Сельская община при тех обстоятельствах, при которых она развивалась, ценой воли продала землю общиннику. Личность, имеющая право на землю, сама становилась крепка земле, крепка общине. Вся задача наша теперь состоит в том, чтоб развить полную свободу лица, не утрачивая общинного владения и самой общины.

Возможно ли это? В этом, в свою очередь, наш вопрос будущего.

Большое счастье, что наше право на землю так поздно приходит к сознанию. Оно прежде не выдержало бы одностороннего напора западных воззрений. Теперь они сами являются в раздумье, с сомнением в груди. Социализм дал нам огромное подспорье.

Середь ночи, следовавшей за 14 декабрем, за польским восстанием 1831 г., середь поразительной легости, с которой николаевский гнет придавил все ростки, первые, закричавшие "земля", были московские славянофилы, хоть и они левой ногой стали на действительную почву, но все же первые.

Они поняли нашу экономически-социальную особность в наделе землей, в переделе земли, в сельской общине и общинном землевладении; но понявши одну сторону вопроса, они опустили другую -- волю, к которой рвалась личность, закабаленная селом, царем, церковью. Поклонники старины назло петровским порядкам, истые националисты, преднамеренные православные, они с неблагодарностью забыли, что им дала единоспасающая цивилизация Запада, при свете которой они нашли свой клад в земле и разглядели его.

Европа, плывшая тогда на всех парусах буржуазного либерализма, не имела понятия о том, как живет в стороне немой мир России; сами образованные русские мешали ей видеть что-нибудь другое, кроме плохих копий с ее собственных картин. Первый пионер, пошедший на открытие России, был Гакстгаузен. Случайно попавши на следы славянского общинного устройства где-то на берегах Ельбы, вестфальский барон поехал в Россию и, по счастью, адресовался к Хомякову, К. Аксакову, Киреевским и др. Гакстгаузен был действительно одним из первых, повестивших западному миру о русской сельской коммуне и ее глубоко аутономических и социальных началах -- и когда?

Накануне Февральской революции, т. е. накануне первого широкого, но неудачного опыта ввести социальные начала в государственный строй[iii] Европе был недосуг -- за своим печальным fiasco она не заметила книгу Гакстгаузена.

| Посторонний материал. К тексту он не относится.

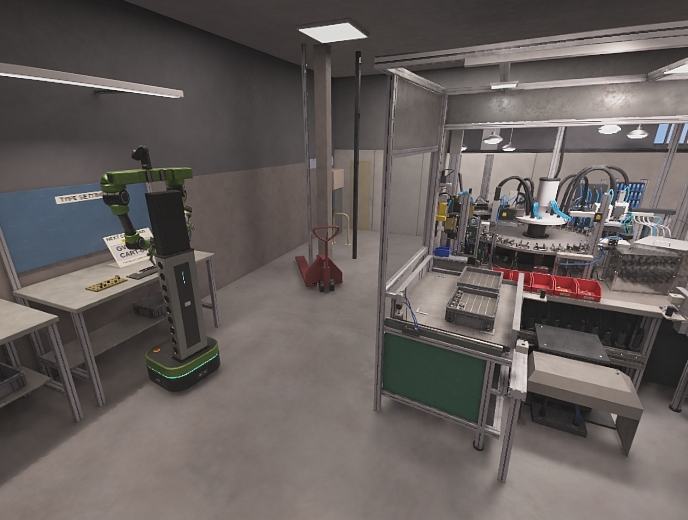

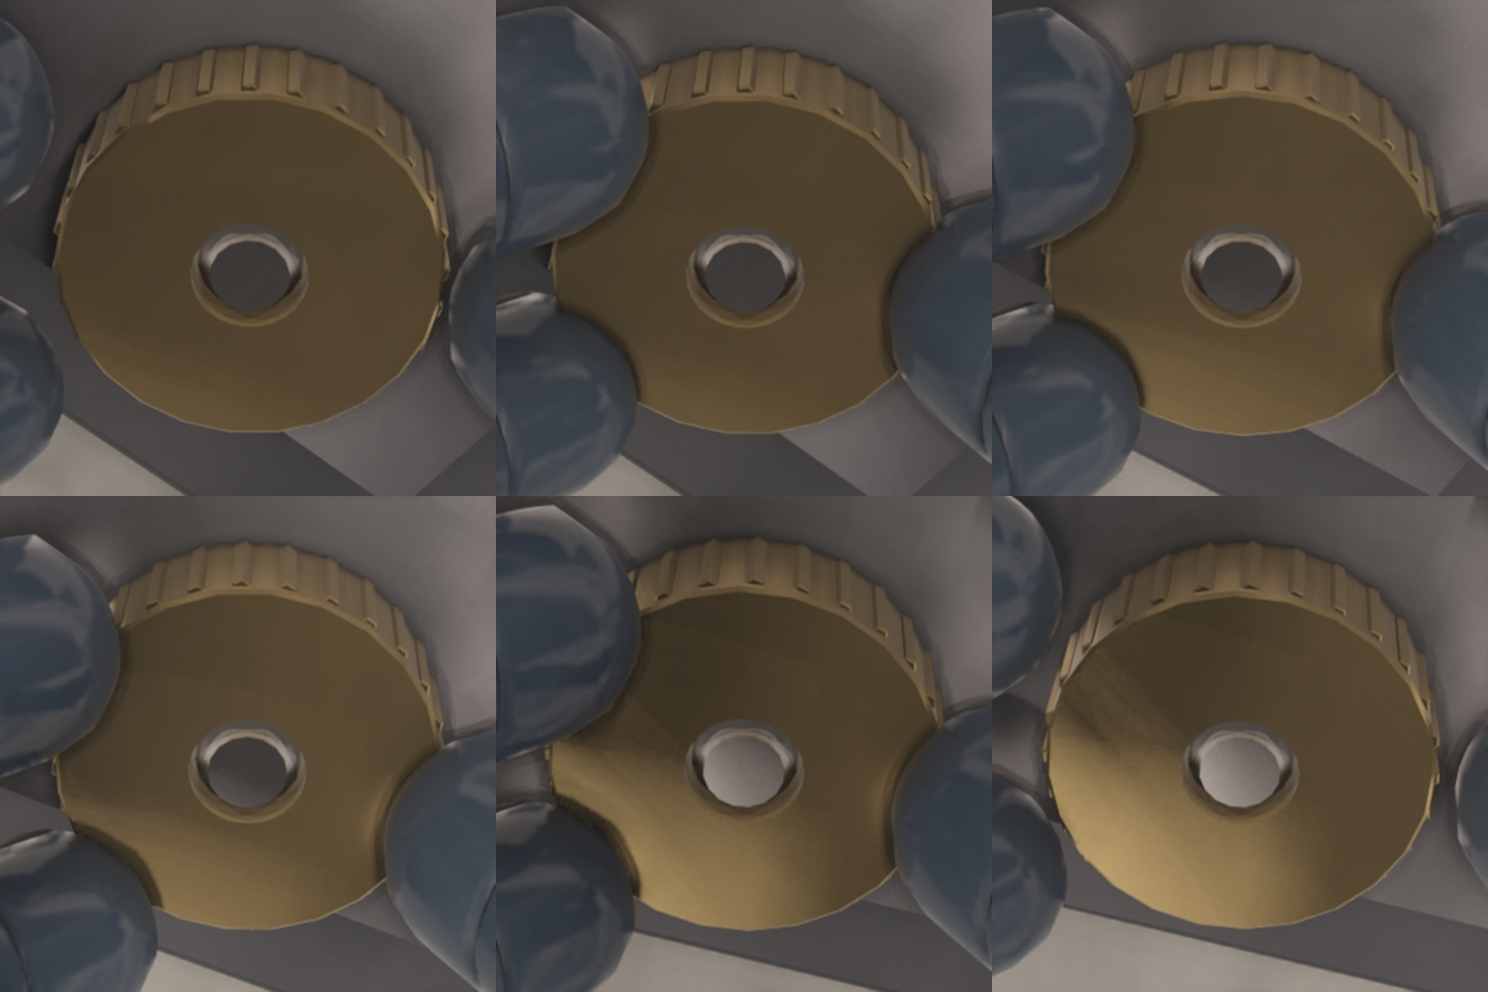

Россия оставалась для них тем же непонятным государством, с самовластным императором во главе, с огромным войском, грозящим всякому свободному движению в Европе.

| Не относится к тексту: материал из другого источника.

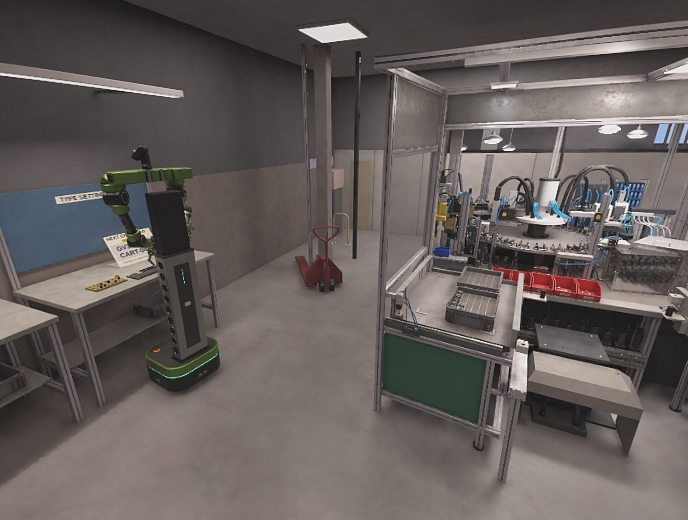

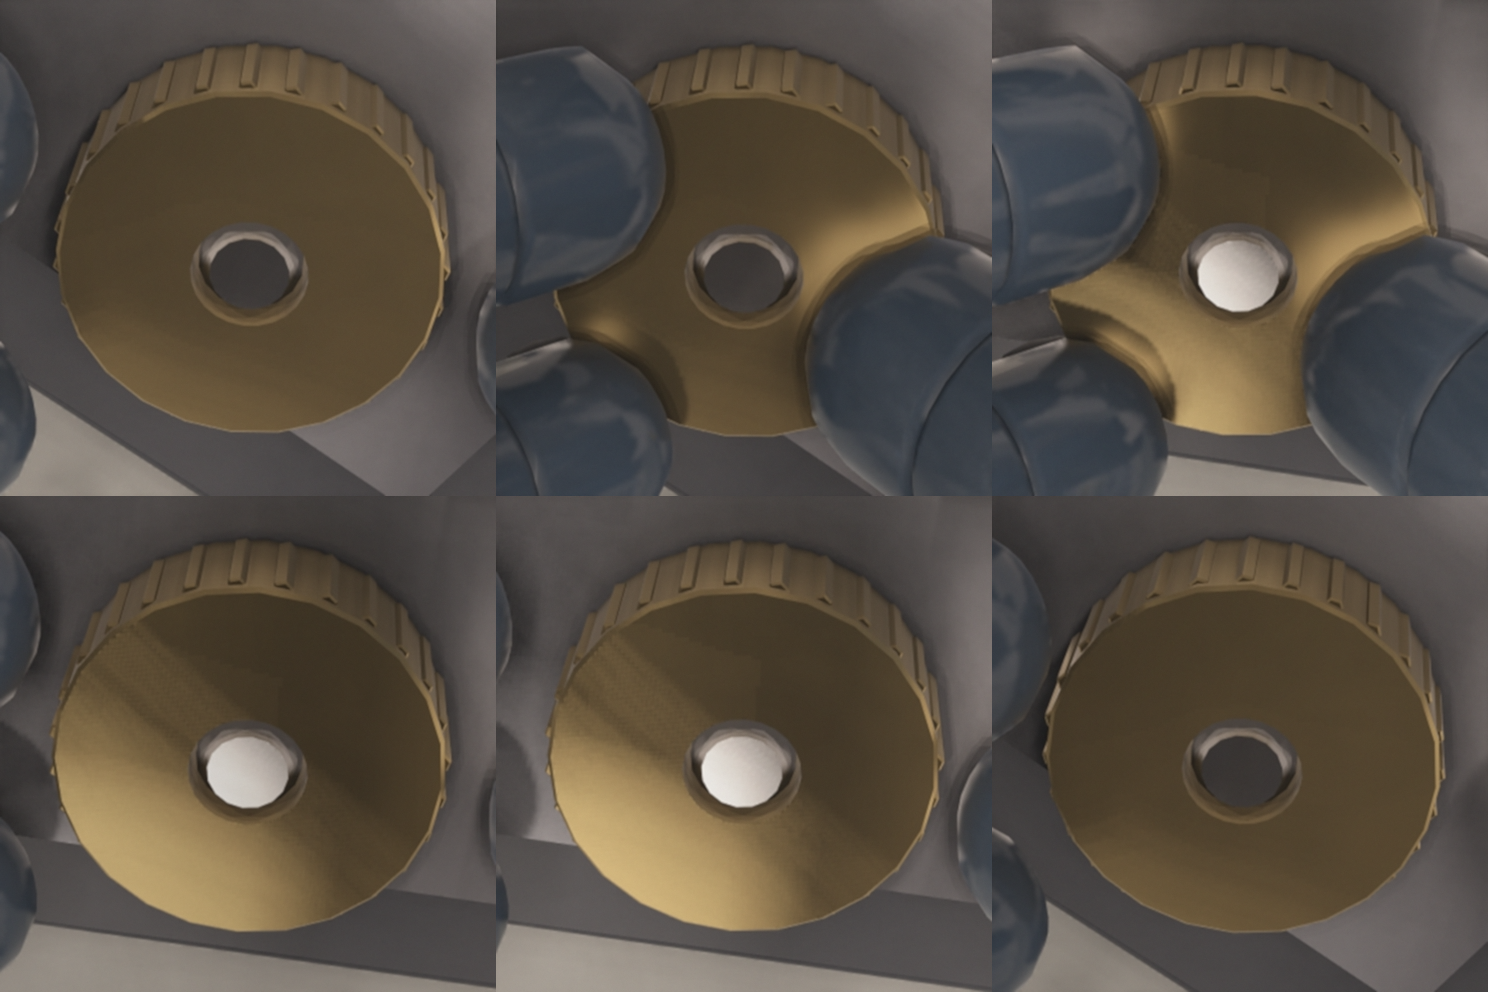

За Гакстгаузеном почти непосредственно идут наши опыты ознакомить Запад с неофициальной Россией.

Целых семь лет учили мы, насколько могли, где могли -- России. Пифагорово число мало помогло[64]. Нас слушали рассеянно до Крымской войны, с ненавистью во время ее, без пониманья прежде и после.

"Трудно себе представить, в каком безвыходном, запаянном наглухо круге понятий бьется современный европейский человек и как ему трудно достается, как его сбивает с толку, как ему становится ребром всякая мысль, не подходящая под заученные им правила, под заготовленные им рубрики. Рядовые литераторы и журнальные поденщики стоят на первом плане. У них для ежедневного обихода есть запас мыслей, знаний, суждений, негодований, восторгов и, главное, прилагательных слов, которые у них идут на все; их по мере надобности сокращают, растягивают, подкрашивают в ту или другую краску. Эта трафаретная работа необычайно облегчает труд; ее можно продолжать во всяком расположении, с головною болью, думая о своих делах, так, как старухи вяжут чулок. Но все это идет, пока дело вертится около знакомых предметов. Новое событие, неизвестный факт принимается, напротив, с скрытой злобой -- как незваный гость, его стараются сначала не замечать, потом выпроводить за дверь, а если нельзя иначе -- оклеветать".